Recommendations

Elisa Albert, After Birth: A complicated, funny, wicked novel that I can’t help but underline on my second rereading. Sometimes we get the right books in our lives when we are going through some shit, and this book is it for me right now. It is also – how do I put this? – accurate on what it can be like to move to a place that you didn’t choose and how lonely it can be to try to find a friend in that muck. I can’t write about it because I’d sound like a dick (Elisa Albert is not afraid to sound like a dick, it’s great), but I was very lonely when I lived upstate, desperate for friendship, and it’s such a weird feeling. It’s easier to find people that are likeminded enough in cities.

The new Father John Misty album. I love him. 

The Misshapes: Coming for Your Ereader

Hi Tumblr,

I cowrote an awesome book with Stu Sherman under a pseudonym, “Alex Flynn,” called The Misshapes for Polis Books which is available for your ereader of choice on Tuesday April 29th. It is the first in a trilogy!

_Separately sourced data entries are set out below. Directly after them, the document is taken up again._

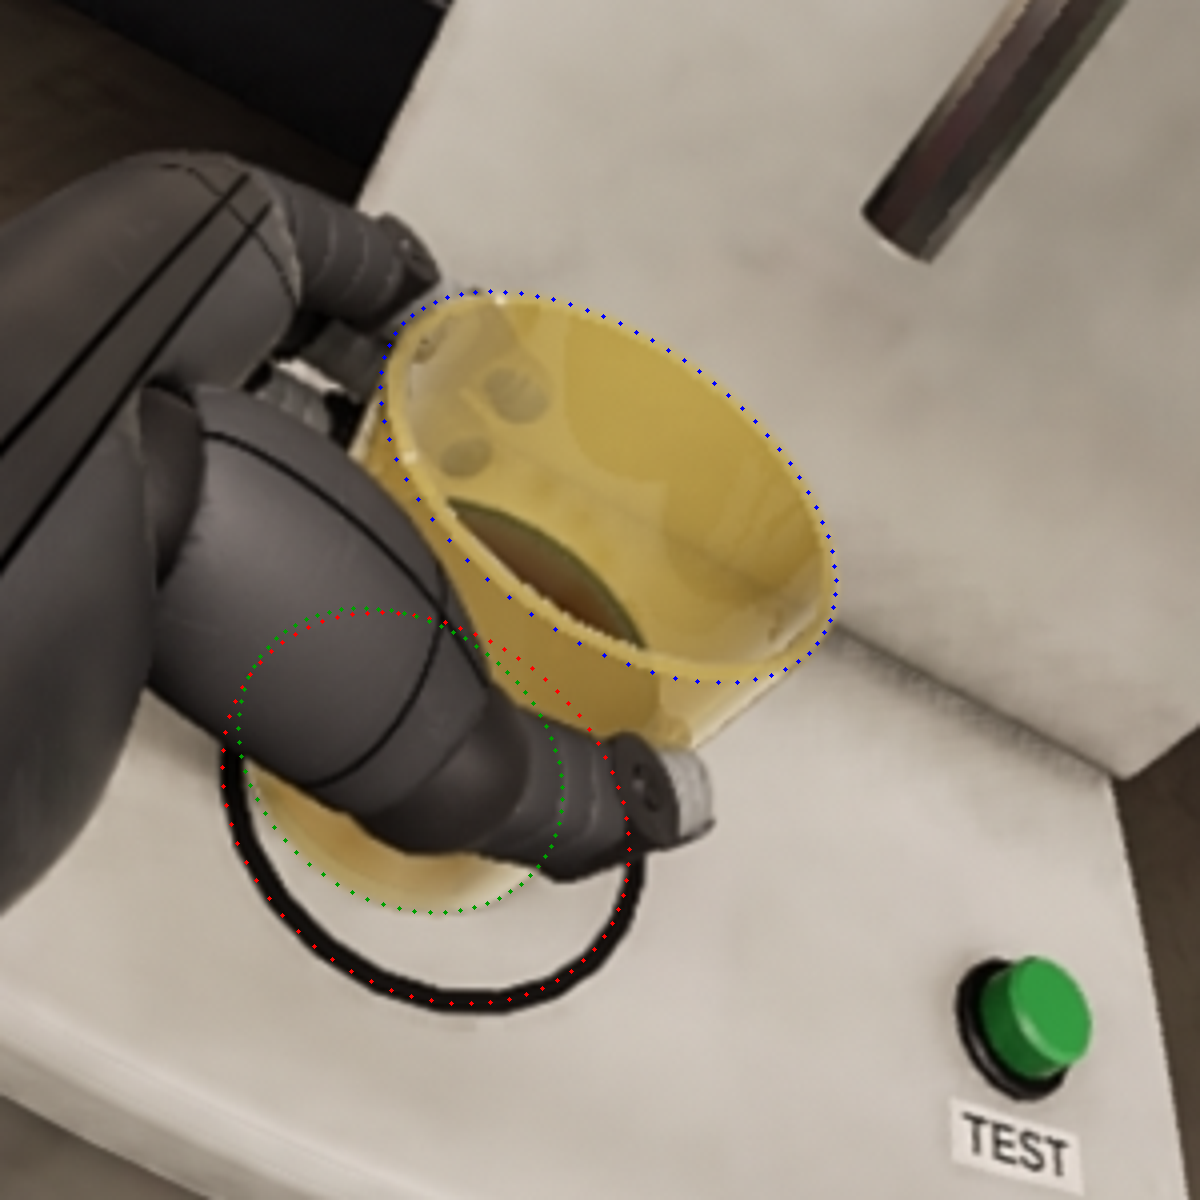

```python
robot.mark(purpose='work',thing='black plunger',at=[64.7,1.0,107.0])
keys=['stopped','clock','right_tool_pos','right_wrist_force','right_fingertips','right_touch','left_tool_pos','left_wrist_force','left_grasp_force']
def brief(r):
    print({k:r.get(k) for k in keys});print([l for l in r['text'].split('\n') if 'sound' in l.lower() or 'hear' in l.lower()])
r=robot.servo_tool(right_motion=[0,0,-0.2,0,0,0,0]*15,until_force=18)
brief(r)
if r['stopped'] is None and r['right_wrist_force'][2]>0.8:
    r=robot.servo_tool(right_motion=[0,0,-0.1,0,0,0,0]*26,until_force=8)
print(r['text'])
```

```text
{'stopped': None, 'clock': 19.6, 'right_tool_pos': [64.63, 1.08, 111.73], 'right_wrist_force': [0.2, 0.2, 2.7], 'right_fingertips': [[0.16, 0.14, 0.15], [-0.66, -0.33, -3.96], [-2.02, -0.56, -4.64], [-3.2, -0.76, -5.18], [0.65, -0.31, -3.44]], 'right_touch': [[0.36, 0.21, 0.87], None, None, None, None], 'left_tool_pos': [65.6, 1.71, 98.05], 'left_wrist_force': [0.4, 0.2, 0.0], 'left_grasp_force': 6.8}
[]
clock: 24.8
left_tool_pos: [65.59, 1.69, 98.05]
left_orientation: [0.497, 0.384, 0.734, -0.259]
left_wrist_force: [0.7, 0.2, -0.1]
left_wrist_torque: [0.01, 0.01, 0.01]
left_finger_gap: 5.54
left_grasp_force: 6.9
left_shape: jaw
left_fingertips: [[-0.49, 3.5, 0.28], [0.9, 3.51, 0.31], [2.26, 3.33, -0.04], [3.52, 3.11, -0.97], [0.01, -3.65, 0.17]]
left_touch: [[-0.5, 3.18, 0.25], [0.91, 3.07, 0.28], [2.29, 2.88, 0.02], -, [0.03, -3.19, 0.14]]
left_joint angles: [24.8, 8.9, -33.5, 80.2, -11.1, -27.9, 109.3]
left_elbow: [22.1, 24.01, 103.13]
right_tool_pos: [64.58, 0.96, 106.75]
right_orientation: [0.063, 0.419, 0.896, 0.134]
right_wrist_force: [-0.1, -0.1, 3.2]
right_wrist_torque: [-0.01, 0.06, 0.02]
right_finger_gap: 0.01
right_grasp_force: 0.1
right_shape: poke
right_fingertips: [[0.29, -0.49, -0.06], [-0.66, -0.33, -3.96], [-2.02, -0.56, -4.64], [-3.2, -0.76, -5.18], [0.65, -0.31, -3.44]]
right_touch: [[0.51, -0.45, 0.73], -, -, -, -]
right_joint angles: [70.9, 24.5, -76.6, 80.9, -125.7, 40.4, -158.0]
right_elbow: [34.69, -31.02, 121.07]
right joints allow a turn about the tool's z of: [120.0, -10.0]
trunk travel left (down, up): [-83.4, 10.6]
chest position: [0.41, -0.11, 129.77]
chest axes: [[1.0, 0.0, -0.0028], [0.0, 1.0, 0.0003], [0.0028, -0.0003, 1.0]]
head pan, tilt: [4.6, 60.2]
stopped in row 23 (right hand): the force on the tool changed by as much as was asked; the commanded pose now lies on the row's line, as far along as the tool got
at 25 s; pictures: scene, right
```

It is a book about teenage superheroes with powers that suck. Our hero, Sarah, is trying to get into the Hero Academy of her dreams … but is she good enough? I feel like it’s a mix of Rushmore, Gilmore Girls, and The Tick. It’s funny and it’s a YA book and it’s the first in a trilogy. I love Sarah and all the Misshapes and I can promise that you’ll fall in love with Sarah’s crush Freedom Boy (the greatest Hero of all, who takes her on a flying date) and Sarah’s badass brother Johnny, who can turn water into alcohol (which is kind of a chronic illness if you think about it too hard) and makes handmade red t-shirts that say “this is not a red shirt.” The results should be weird and funny, I think.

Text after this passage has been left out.